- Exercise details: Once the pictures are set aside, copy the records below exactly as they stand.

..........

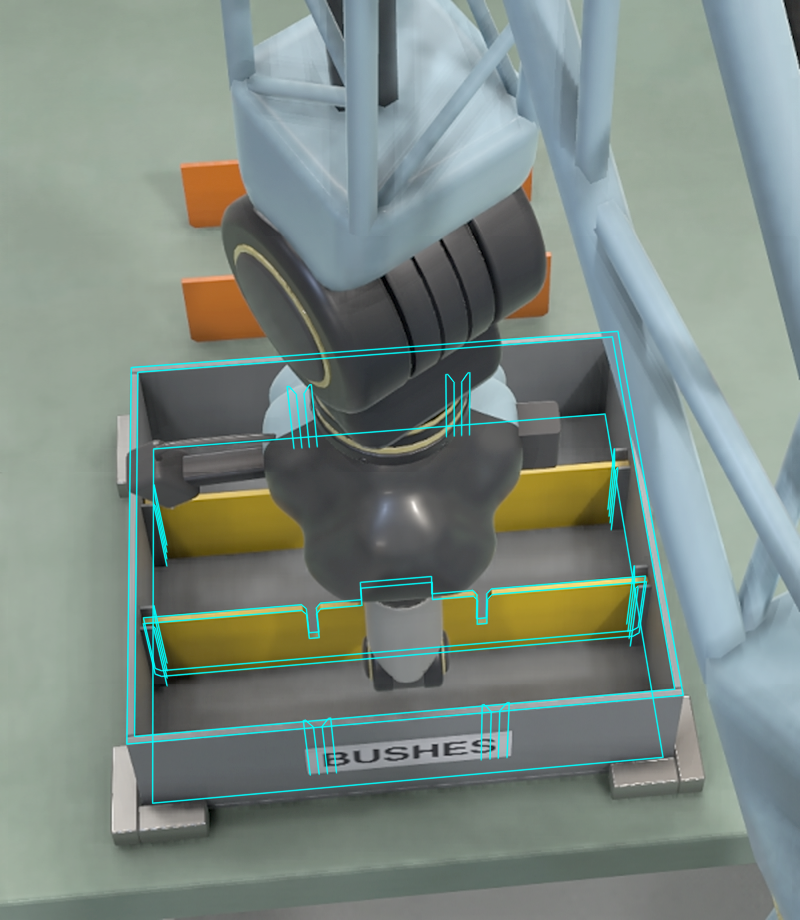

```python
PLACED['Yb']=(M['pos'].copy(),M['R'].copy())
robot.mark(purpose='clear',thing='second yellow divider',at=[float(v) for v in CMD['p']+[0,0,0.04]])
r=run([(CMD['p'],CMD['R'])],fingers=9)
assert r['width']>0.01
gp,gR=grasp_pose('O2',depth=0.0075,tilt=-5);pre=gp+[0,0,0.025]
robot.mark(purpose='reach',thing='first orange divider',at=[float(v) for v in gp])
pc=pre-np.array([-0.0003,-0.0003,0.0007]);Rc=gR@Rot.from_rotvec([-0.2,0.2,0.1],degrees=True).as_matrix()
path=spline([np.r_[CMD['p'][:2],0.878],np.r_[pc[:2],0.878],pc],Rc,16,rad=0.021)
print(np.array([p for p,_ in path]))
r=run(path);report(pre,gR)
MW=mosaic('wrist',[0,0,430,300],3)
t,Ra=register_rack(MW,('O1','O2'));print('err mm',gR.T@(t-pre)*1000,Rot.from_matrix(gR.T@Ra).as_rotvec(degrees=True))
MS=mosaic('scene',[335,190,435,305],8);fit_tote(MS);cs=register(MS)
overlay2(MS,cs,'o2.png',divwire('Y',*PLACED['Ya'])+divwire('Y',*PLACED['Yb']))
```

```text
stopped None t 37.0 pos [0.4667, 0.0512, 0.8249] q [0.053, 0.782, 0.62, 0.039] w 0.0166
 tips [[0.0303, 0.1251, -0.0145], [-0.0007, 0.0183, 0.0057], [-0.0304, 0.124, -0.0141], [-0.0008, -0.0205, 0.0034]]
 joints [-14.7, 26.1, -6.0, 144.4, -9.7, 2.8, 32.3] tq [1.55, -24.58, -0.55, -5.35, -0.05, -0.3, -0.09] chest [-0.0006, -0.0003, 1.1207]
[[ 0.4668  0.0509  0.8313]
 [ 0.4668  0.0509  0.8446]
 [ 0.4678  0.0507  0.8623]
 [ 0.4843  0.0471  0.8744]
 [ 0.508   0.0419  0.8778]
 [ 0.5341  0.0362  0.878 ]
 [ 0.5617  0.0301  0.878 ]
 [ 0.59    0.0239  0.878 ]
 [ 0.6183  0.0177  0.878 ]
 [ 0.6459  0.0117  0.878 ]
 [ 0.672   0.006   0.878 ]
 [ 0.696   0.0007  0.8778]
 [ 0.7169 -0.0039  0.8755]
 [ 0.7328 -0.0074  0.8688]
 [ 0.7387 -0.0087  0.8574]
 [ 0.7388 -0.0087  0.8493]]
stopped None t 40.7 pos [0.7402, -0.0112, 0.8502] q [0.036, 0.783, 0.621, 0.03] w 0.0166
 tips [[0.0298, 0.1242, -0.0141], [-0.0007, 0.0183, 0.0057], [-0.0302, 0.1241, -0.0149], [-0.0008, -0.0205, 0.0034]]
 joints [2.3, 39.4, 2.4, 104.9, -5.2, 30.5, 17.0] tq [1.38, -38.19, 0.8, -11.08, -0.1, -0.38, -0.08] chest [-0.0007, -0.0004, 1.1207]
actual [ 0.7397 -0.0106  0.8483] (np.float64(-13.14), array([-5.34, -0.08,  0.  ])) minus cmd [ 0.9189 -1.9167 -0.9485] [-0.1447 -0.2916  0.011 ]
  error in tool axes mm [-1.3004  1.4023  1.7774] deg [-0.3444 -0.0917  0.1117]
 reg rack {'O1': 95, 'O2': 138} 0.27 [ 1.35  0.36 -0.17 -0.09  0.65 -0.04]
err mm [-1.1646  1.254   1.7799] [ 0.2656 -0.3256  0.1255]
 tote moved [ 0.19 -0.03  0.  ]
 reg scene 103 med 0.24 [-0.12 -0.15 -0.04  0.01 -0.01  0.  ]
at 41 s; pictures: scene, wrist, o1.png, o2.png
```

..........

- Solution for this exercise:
```python
PLACED['Yb']=(M['pos'].copy(),M['R'].copy())
robot.mark(purpose='clear',thing='second yellow divider',at=[float(v) for v in CMD['p']+[0,0,0.04]])
r=run([(CMD['p'],CMD['R'])],fingers=9)
assert r['width']>0.01
gp,gR=grasp_pose('O2',depth=0.0075,tilt=-5);pre=gp+[0,0,0.025]
robot.mark(purpose='reach',thing='first orange divider',at=[float(v) for v in gp])
pc=pre-np.array([-0.0003,-0.0003,0.0007]);Rc=gR@Rot.from_rotvec([-0.2,0.2,0.1],degrees=True).as_matrix()
path=spline([np.r_[CMD['p'][:2],0.878],np.r_[pc[:2],0.878],pc],Rc,16,rad=0.021)
print(np.array([p for p,_ in path]))
r=run(path);report(pre,gR)
MW=mosaic('wrist',[0,0,430,300],3)
t,Ra=register_rack(MW,('O1','O2'));print('err mm',gR.T@(t-pre)*1000,Rot.from_matrix(gR.T@Ra).as_rotvec(degrees=True))
MS=mosaic('scene',[335,190,435,305],8);fit_tote(MS);cs=register(MS)
overlay2(MS,cs,'o2.png',divwire('Y',*PLACED['Ya'])+divwire('Y',*PLACED['Yb']))
```

```text
stopped None t 37.0 pos [0.4667, 0.0512, 0.8249] q [0.053, 0.782, 0.62, 0.039] w 0.0166
 tips [[0.0303, 0.1251, -0.0145], [-0.0007, 0.0183, 0.0057], [-0.0304, 0.124, -0.0141], [-0.0008, -0.0205, 0.0034]]
 joints [-14.7, 26.1, -6.0, 144.4, -9.7, 2.8, 32.3] tq [1.55, -24.58, -0.55, -5.35, -0.05, -0.3, -0.09] chest [-0.0006, -0.0003, 1.1207]
[[ 0.4668  0.0509  0.8313]
 [ 0.4668  0.0509  0.8446]
 [ 0.4678  0.0507  0.8623]
 [ 0.4843  0.0471  0.8744]
 [ 0.508   0.0419  0.8778]
 [ 0.5341  0.0362  0.878 ]
 [ 0.5617  0.0301  0.878 ]
 [ 0.59    0.0239  0.878 ]
 [ 0.6183  0.0177  0.878 ]
 [ 0.6459  0.0117  0.878 ]
 [ 0.672   0.006   0.878 ]
 [ 0.696   0.0007  0.8778]
 [ 0.7169 -0.0039  0.8755]
 [ 0.7328 -0.0074  0.8688]
 [ 0.7387 -0.0087  0.8574]
 [ 0.7388 -0.0087  0.8493]]
stopped None t 40.7 pos [0.7402, -0.0112, 0.8502] q [0.036, 0.783, 0.621, 0.03] w 0.0166
 tips [[0.0298, 0.1242, -0.0141], [-0.0007, 0.0183, 0.0057], [-0.0302, 0.1241, -0.0149], [-0.0008, -0.0205, 0.0034]]
 joints [2.3, 39.4, 2.4, 104.9, -5.2, 30.5, 17.0] tq [1.38, -38.19, 0.8, -11.08, -0.1, -0.38, -0.08] chest [-0.0007, -0.0004, 1.1207]
actual [ 0.7397 -0.0106  0.8483] (np.float64(-13.14), array([-5.34, -0.08,  0.  ])) minus cmd [ 0.9189 -1.9167 -0.9485] [-0.1447 -0.2916  0.011 ]
  error in tool axes mm [-1.3004  1.4023  1.7774] deg [-0.3444 -0.0917  0.1117]
 reg rack {'O1': 95, 'O2': 138} 0.27 [ 1.35  0.36 -0.17 -0.09  0.65 -0.04]
err mm [-1.1646  1.254   1.7799] [ 0.2656 -0.3256  0.1255]
 tote moved [ 0.19 -0.03  0.  ]
 reg scene 103 med 0.24 [-0.12 -0.15 -0.04  0.01 -0.01  0.  ]
at 41 s; pictures: scene, wrist, o1.png, o2.png
```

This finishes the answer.